Turchin has been compared to Hari Seldon, science-fiction writer Isaac Asimov’s “psycho-historian”, who studies the past to statistically predict the future. He belongs to a new breed of scientific historian taking a big-data approach, and argues — controversially — that societal spasms are cyclic. This idea itself comes and goes: the ancient Greeks took the cyclic nature of history for granted, but it has been unfashionable since the Enlightenment. Today, we tend to have a linear concept of progress, in which life generally improves for most people over the long term. Works such as Turchin’s see this trend as superimposed on an inherent cyclicity in the evolution of societies.
Reboot cycle
This raises the question of whether collapse is essential to renewal. Without winter, can you have spring? Bardi says no. Whether you think this good or bad depends partly on your point of view. The mass extinction 66 million years ago was bad for dinosaurs, but good for mammals, sociologist Miguel Centeno observed at the Princeton workshop, which he convened. But if collapse could usher in not only a renewed world, but a better one, shouldn’t we dinosaurs embrace it?
For Turchin and Jack Goldstone — on whose work on the demographic forces shaping history Turchin builds — this is good advice only if you understand what causes collapse. Then it might be possible to make the transition less violent or disruptive. Goldstone rigorously dissected upheaval in the sixteenth to the nineteenth centuries in his 1991 book Revolution and Rebellion in the Early Modern World. This convinced him that revolution is an inappropriate response to societal tensions, usually leading to tyranny. Solutions have come instead from deep, meaningful reform. Yet the idea that revolution removes obstacles to progress has “deluded literally billions of people”, he argues.

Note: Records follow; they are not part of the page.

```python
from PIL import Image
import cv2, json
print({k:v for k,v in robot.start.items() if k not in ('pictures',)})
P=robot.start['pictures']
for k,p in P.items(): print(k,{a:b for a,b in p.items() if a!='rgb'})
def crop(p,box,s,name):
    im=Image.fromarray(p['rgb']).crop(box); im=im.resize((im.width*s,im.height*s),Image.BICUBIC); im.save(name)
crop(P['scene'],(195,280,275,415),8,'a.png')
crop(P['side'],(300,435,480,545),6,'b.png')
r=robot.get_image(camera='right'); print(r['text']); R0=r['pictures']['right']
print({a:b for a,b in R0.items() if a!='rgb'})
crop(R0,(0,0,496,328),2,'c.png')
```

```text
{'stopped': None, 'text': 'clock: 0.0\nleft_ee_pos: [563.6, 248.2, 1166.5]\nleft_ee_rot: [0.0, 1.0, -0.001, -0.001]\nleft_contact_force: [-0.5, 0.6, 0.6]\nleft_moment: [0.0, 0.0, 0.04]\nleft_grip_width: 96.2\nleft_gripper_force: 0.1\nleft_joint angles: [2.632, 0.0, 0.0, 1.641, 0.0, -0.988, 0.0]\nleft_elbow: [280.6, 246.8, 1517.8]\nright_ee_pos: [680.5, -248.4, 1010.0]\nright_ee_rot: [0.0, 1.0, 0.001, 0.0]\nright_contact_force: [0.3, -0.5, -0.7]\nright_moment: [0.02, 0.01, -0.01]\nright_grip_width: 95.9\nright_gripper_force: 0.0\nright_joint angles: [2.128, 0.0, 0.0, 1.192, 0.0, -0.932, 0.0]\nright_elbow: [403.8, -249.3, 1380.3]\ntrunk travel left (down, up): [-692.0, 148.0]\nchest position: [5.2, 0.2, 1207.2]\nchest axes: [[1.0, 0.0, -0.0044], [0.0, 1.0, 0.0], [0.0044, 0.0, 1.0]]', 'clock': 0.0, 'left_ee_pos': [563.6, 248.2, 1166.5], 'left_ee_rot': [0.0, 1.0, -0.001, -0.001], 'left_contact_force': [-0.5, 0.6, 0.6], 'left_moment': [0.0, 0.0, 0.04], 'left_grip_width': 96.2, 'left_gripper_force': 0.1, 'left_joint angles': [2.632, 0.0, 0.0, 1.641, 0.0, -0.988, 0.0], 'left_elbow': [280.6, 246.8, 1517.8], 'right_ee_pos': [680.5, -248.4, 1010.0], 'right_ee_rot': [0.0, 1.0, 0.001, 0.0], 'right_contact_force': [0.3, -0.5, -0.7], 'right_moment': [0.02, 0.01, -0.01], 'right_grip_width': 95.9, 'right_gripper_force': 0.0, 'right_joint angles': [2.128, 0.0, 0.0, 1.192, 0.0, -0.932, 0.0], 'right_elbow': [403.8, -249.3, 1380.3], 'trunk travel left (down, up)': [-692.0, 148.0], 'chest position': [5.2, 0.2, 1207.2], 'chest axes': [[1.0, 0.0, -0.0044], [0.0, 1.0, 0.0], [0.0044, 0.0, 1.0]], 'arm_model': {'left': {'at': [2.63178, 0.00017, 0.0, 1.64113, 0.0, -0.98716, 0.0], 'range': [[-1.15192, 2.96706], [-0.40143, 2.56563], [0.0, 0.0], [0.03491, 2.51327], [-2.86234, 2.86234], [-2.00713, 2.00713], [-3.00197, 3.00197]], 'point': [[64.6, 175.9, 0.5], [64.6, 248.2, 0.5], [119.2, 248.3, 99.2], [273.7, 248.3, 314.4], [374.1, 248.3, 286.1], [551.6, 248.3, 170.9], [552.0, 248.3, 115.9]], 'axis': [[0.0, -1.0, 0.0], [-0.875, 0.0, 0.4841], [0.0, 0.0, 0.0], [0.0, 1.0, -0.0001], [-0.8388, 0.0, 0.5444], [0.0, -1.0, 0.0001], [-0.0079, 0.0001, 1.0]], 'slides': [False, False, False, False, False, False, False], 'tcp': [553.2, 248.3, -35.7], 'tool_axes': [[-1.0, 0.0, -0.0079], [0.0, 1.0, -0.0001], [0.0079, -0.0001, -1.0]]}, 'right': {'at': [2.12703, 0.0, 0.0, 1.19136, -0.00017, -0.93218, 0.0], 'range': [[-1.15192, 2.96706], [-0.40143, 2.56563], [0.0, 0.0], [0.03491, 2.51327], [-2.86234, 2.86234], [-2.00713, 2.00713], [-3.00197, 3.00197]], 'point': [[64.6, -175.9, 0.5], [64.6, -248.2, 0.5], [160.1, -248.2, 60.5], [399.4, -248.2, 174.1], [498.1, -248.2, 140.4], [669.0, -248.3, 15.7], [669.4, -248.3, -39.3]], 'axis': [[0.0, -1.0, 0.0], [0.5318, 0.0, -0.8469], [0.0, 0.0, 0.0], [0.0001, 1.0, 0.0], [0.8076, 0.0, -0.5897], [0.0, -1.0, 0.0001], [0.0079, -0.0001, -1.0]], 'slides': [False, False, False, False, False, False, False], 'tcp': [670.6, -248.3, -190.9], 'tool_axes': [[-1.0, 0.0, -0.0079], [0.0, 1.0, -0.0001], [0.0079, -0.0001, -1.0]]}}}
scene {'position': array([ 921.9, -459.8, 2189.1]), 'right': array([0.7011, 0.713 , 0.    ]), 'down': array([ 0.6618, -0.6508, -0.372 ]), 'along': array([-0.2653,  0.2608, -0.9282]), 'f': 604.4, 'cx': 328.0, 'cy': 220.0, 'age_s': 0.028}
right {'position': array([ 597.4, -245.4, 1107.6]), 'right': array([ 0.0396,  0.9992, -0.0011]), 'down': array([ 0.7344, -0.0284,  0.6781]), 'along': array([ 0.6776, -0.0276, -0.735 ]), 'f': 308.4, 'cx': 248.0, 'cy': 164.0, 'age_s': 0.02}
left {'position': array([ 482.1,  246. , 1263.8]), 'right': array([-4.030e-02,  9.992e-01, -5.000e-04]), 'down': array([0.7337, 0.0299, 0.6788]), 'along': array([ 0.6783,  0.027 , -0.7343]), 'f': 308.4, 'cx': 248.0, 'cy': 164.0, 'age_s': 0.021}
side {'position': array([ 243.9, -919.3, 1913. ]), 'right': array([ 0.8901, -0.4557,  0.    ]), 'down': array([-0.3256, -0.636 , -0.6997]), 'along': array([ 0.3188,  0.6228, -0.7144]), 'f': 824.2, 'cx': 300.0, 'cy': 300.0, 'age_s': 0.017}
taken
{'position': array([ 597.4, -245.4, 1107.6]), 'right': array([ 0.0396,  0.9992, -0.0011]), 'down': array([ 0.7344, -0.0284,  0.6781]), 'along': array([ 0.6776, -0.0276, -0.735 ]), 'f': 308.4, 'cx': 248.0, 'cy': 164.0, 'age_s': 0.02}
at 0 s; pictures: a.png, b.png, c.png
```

An interdisciplinary community of researchers is now searching for patterns that have defined collapse throughout history, to determine what might be an appropriate response. If we can’t and shouldn’t prevent a future crisis, could we at least soften it — perhaps with the help of new technologies — so that renewal happens, but less is lost and fewer people suffer? Even if the mind-boggling complexity of human societies makes this a pipe dream, as some argue, it seems a sounder approach than sparring over case studies that might not have constituted collapse at all. Speaking as a dinosaur, whose only alternative is to panic and freak out, I’ll take it.